Consider the following.
Leader of chorus of old men
Come, Philurgus, man, let’s hurry there; let’s lay our faggots all about the citadel, and on the blazing pile burn with our hands these vile conspiratresses, one and all — and Lycon’s wife first and foremost!
Second semi-Chorus of old men [singing]
Nay, by Demeter, never will I let them laugh at me, whiles I have a breath left in my body. Cleomenes himself, the first who ever seized our citadel, had to quit it to his sore dishonour; spite his Lacedaemonian pride, he had to deliver me up his arms and slink off with a single garment to his back. My word! but he was filthy and ragged! and what an unkempt beard, to be sure! He had not had a bath for six long years!
And now this.
And shall these females hold the sacred spot
That might King Cleomenes could not?
The grand old Spartan king,
He had six hundred men,
He marched them into the Acropolis
And he marched them out again.
And he entered breathing fire,
But when he left the place
He hadn’t wash for six whole years
And had hair all over his face.
Point 1: I have no idea which translation is closer to the Greek text, but I suspect it is the first because the second version seems to have made an attempt to include some cultural equivalents. There is a song I know as a camp song which goes, “The Grand Ole Duke of York, he had ten-thousand men, he marched them up the hill and then he marched them down again. And when you’re up you’re up, and when you’re down you’re down but when you’re only half way up, you’re neither up nor down.”

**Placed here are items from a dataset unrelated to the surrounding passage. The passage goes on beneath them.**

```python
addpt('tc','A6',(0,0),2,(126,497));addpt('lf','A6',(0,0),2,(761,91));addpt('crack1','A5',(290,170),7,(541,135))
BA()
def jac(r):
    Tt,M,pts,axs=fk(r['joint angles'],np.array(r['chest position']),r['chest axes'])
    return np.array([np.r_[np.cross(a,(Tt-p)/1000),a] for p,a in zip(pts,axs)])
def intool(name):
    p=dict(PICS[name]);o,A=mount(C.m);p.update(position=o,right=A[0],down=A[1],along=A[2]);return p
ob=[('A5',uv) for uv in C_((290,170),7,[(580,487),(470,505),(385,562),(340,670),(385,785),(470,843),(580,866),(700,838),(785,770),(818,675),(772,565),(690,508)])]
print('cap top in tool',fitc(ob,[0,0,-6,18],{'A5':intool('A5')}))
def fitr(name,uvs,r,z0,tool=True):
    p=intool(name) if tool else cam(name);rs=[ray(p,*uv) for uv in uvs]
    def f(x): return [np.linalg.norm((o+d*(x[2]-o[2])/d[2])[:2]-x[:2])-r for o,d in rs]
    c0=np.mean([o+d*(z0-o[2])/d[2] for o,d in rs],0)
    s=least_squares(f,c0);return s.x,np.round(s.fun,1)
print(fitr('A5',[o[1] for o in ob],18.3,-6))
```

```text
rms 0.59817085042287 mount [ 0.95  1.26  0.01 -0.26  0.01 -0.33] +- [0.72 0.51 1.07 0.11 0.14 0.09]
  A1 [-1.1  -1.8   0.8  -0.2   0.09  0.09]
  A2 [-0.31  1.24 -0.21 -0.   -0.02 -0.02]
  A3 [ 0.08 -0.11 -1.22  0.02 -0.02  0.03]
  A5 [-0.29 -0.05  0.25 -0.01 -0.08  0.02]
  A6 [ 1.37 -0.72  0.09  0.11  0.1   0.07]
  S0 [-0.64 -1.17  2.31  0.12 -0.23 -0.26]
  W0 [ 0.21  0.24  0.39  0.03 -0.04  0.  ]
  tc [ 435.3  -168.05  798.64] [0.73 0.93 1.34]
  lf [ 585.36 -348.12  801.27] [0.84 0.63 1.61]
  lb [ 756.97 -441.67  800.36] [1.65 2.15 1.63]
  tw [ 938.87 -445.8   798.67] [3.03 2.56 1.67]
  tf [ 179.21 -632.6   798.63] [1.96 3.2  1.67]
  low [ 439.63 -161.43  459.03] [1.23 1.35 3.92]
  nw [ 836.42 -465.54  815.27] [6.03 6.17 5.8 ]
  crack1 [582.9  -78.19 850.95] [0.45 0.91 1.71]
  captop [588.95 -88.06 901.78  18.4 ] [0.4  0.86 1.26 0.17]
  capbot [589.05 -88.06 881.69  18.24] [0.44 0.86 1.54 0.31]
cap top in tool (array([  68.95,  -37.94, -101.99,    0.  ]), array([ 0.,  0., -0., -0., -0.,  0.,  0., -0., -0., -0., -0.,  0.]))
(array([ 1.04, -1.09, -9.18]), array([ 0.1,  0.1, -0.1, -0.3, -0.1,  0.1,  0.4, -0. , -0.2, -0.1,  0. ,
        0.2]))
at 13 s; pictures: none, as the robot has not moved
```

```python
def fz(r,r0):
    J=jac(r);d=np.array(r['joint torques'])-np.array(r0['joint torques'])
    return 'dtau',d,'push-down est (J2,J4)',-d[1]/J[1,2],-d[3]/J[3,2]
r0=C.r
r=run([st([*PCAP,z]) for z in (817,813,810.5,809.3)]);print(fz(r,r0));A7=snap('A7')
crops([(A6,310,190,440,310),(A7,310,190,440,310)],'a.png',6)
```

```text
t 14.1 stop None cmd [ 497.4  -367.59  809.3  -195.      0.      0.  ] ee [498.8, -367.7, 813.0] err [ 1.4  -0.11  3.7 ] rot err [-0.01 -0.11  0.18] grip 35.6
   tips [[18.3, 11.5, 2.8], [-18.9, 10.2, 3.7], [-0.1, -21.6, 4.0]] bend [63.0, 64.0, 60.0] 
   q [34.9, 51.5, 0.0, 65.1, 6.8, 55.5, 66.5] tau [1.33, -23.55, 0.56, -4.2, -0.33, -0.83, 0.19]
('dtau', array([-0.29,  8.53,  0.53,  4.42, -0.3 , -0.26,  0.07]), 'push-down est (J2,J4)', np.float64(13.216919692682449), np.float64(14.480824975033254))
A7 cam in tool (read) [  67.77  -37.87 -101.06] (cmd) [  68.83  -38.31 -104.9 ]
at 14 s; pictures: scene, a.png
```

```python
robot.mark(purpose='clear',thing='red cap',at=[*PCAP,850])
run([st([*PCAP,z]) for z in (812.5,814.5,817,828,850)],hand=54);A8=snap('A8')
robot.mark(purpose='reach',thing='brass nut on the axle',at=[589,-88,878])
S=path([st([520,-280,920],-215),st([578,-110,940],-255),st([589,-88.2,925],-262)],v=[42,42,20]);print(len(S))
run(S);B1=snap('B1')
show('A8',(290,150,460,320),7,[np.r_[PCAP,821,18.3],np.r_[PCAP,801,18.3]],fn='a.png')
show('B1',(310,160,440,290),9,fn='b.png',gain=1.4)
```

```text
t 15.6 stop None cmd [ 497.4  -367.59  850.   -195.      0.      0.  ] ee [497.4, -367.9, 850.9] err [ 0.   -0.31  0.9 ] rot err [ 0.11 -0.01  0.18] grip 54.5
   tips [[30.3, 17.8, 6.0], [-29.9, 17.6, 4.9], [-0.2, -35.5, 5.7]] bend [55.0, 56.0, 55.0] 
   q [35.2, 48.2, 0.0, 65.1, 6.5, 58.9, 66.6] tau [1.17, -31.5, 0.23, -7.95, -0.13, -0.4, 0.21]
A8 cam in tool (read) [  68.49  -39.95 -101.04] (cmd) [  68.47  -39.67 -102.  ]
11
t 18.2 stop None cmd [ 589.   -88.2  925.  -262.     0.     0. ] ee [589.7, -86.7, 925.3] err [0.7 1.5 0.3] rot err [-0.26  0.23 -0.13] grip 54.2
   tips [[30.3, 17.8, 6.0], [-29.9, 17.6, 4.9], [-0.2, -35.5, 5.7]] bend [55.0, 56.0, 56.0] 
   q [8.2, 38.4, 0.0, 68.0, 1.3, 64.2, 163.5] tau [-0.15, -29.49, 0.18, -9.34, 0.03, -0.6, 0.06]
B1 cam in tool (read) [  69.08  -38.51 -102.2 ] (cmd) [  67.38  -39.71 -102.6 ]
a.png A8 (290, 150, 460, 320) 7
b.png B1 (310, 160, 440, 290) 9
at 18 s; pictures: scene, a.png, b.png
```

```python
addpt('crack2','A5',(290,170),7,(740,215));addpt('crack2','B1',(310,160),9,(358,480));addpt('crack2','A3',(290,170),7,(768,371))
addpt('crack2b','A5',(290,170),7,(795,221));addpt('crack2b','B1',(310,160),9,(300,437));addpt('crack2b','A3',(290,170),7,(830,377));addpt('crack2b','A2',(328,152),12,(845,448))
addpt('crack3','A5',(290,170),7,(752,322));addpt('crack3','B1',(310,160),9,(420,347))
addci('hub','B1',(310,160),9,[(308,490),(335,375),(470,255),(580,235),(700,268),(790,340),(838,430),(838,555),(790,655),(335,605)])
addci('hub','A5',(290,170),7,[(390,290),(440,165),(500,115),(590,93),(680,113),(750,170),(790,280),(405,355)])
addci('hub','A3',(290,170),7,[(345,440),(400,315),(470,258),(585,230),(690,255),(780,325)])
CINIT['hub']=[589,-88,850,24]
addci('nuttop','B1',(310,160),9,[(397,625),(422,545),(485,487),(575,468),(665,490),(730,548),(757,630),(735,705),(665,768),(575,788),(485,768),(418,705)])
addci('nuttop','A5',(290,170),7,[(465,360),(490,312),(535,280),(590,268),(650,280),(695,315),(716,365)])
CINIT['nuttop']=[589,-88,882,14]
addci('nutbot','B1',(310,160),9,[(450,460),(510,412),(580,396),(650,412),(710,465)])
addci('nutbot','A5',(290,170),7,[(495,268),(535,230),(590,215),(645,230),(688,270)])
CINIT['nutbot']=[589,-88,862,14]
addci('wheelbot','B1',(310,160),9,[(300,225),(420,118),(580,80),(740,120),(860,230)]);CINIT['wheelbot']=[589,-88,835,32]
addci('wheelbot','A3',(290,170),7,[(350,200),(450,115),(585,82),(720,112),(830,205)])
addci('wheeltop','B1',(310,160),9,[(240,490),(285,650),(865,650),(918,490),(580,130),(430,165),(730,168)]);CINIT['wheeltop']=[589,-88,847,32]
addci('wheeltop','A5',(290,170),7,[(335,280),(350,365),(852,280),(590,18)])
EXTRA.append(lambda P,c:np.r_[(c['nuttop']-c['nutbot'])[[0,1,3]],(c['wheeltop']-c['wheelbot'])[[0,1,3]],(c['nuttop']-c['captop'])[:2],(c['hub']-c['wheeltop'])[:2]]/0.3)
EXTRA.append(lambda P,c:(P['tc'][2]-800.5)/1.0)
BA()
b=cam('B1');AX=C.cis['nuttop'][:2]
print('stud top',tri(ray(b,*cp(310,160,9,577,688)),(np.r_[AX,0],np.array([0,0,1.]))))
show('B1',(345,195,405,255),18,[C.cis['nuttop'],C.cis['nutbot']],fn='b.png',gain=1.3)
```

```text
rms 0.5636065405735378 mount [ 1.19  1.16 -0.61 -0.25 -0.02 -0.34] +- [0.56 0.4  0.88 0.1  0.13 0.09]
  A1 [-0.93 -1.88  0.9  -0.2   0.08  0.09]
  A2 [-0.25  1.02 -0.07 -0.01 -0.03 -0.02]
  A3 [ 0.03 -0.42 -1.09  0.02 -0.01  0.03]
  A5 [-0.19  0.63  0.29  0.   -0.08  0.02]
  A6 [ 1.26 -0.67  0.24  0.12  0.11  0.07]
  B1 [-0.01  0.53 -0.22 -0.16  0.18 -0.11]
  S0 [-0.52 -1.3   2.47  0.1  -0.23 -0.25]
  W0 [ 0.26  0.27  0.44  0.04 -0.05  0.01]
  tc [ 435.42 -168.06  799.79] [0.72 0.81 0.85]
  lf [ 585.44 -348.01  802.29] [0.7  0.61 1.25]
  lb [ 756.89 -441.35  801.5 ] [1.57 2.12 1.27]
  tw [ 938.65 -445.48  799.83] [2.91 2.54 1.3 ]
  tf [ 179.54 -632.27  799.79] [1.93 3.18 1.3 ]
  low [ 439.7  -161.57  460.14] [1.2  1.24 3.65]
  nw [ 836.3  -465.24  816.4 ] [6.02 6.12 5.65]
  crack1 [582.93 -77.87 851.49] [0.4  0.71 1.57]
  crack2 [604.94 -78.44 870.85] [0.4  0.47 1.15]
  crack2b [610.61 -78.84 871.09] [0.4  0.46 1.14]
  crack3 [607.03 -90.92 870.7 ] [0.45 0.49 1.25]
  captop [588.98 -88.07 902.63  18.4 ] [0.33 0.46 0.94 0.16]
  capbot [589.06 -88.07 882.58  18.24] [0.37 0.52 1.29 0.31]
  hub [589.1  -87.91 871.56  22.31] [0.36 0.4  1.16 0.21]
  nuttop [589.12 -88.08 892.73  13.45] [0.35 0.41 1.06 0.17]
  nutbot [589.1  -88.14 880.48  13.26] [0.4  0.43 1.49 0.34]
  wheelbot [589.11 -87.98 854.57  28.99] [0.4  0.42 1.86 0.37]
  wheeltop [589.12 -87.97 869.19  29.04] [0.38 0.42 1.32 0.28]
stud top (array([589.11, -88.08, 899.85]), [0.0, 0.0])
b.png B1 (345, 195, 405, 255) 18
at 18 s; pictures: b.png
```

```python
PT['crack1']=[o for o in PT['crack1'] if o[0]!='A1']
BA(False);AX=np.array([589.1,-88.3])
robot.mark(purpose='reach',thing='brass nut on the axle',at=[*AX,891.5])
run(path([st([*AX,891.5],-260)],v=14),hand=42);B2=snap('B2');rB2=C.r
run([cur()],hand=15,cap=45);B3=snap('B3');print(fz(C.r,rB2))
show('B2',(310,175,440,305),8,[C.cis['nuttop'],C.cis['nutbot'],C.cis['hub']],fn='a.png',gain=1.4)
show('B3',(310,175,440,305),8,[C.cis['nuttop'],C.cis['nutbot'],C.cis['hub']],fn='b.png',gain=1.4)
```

Point 2: I like the second translation better–which happily is the version the version I’m reading. I think it contains the same information and I assume it matches the feel of the play.
Point 3: I wish I was aware of these choices before I thought that Aristophanes wrote the phrase “Children are best seen and not heard.” I have a suspicion that was another cultural translation rather than literal translation choice.